Eph' hēmin
ἐφ' ἡμῖν (eph' hēmin)
« Ce qui dépend de nous » : le partage fondateur de la morale d'Épictète. D'un côté nos jugements, nos désirs, nos aversions, nos impulsions — œuvres de la proairesis, libres et inviolables ; de l'autre le corps, les biens, la réputation, les dignités, esclaves du dehors. Tout ce que nul ne peut ni empêcher ni entraver tombe dans le domaine propre ; tout le reste y est étranger. La liberté et le bonheur consistent à ne désirer que ce qui relève de ce domaine, et à dire adieu au reste.
Parmi les choses, les unes dépendent de nous, les autres n’en dépendent pas. Celles qui dépendent de nous, c’est l’opinion, le vouloir, le désir, l’aversion : en un mot tout ce qui est notre œuvre. Celles qui ne dépendent pas de nous, c’est le corps, les biens, la réputation, les dignités : en un mot tout ce qui n’est pas notre œuvre.
L’expression grecque eph’ hēmin (ἐφ’ ἡμῖν) signifie littéralement « sur nous », « en notre pouvoir ». C’est par elle que s’ouvre le Manuel, et c’est elle qui commande tout le reste. Le monde se divise en deux : ce qui tombe sous notre pouvoir et ce qui n’y tombe pas. Du côté du dedans, l’opinion, le vouloir, le désir, l’aversion — les seuls actes que personne ne peut nous arracher. Du côté du dehors, le corps, la fortune, le rang : choses que la maladie, le tyran ou le hasard nous prennent quand ils veulent.
Toute l’erreur, pour Épictète, consiste à traiter en sien ce qui est étranger. Celui qui place son bien dans les externes vivra entravé, affligé, prêt à accuser dieux et hommes ; celui qui le place dans le seul domaine propre devient inexpugnable, car on ne peut lui ôter ce qu’il ne livre pas.

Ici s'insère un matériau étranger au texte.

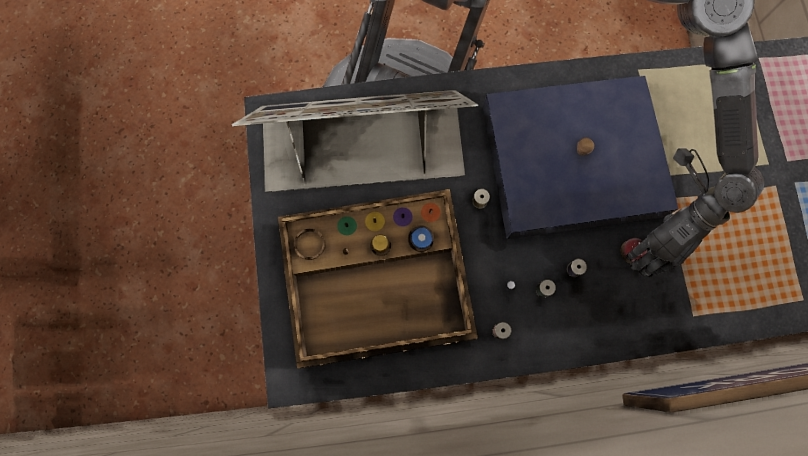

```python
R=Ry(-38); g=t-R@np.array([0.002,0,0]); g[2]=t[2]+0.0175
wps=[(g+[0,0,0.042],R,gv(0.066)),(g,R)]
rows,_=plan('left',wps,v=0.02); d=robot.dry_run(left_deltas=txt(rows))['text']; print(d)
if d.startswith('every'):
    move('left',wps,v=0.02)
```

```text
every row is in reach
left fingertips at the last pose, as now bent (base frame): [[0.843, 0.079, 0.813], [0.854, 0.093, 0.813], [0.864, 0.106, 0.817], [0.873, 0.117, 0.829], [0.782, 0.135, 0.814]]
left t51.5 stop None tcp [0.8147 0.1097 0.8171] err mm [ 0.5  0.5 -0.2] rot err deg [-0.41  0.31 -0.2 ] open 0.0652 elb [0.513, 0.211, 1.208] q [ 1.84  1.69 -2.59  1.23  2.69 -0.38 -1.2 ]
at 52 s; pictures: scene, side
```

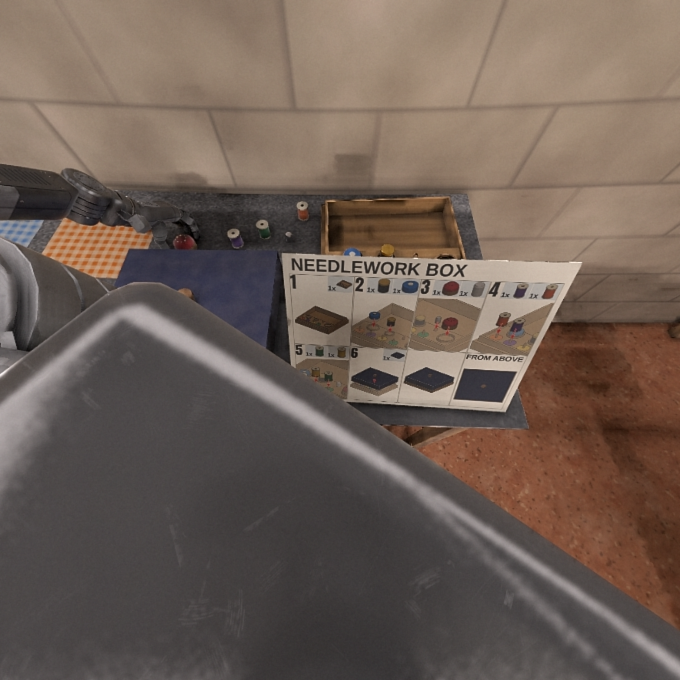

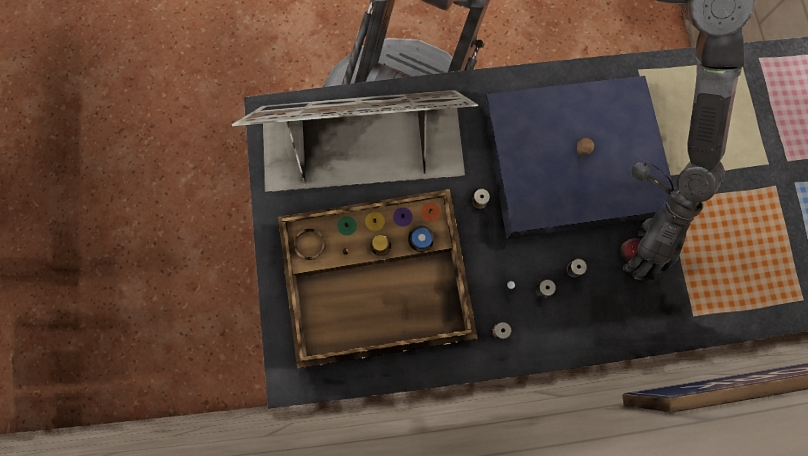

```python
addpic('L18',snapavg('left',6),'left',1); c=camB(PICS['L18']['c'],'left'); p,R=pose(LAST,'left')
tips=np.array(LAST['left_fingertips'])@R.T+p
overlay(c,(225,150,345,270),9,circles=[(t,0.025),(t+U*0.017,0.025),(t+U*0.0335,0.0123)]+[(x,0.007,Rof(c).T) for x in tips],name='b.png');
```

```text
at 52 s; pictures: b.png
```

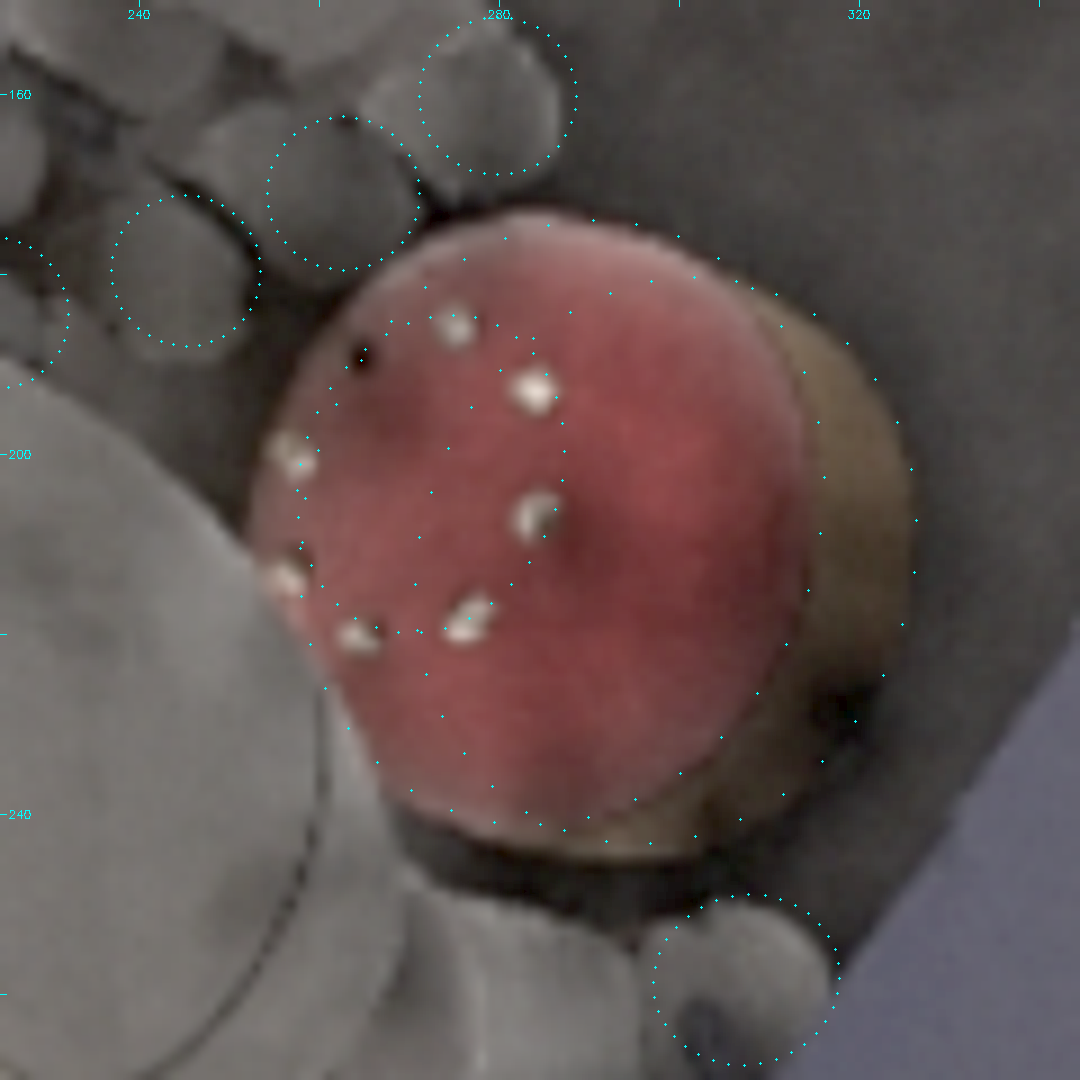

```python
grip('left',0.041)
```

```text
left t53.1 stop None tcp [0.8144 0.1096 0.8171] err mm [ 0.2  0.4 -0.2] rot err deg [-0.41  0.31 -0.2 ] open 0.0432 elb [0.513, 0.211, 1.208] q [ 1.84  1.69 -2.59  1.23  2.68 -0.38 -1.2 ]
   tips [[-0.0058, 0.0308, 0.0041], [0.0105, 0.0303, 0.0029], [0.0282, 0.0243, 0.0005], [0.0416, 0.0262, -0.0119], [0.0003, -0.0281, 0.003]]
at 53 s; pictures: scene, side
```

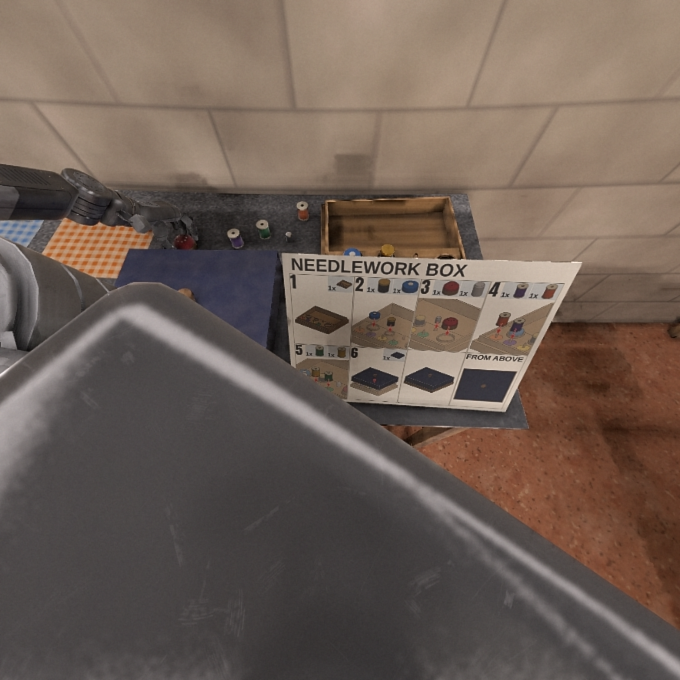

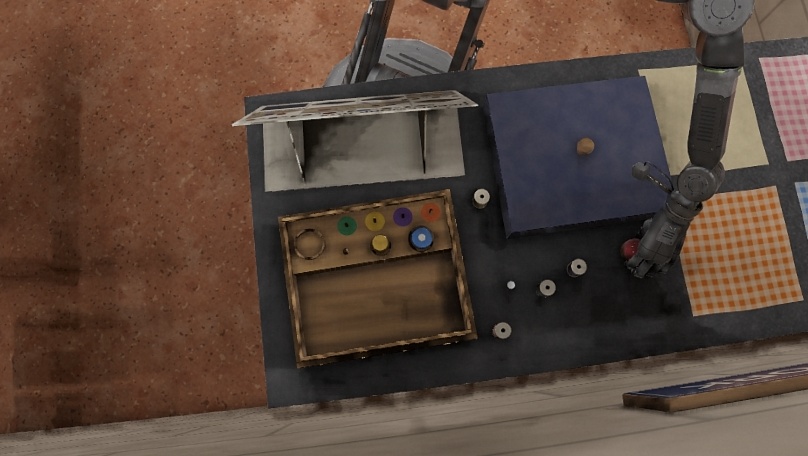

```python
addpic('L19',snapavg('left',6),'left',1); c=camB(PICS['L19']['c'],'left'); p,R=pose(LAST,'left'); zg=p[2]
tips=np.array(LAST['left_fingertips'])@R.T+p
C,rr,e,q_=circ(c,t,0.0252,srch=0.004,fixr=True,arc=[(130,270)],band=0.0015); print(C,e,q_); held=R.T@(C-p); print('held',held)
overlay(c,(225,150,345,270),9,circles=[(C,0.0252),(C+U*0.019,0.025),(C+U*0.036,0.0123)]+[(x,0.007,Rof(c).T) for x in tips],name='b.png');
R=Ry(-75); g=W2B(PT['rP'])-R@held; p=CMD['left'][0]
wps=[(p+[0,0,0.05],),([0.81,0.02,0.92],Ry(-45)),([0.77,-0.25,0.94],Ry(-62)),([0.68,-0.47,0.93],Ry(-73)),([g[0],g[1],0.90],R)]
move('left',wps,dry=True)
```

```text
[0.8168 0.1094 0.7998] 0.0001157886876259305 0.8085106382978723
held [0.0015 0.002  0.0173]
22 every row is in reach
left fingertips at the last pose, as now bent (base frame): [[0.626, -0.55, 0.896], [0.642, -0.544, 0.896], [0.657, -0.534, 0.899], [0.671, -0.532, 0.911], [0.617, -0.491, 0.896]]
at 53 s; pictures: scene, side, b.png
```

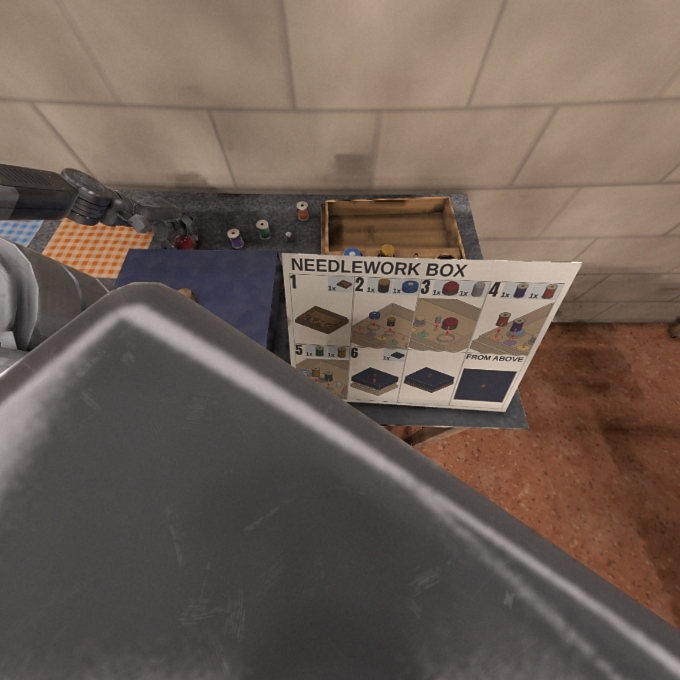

Les externes ne sont pas niés : on en use, on les emprunte, sans les croire à soi. La discipline du désir — ne vouloir que ce qui relève de ce domaine, œuvre de la proairesis — est la porte de l’ataraxia.
À ne pas confondre avec le libre arbitre métaphysique : eph’ hēmin ne décide de rien dans le cours du monde, seulement de l’assentiment qu’on donne à ses représentations. Le stoïcien ne tient pas les rênes des événements ; il tient les rênes de son jugement sur eux.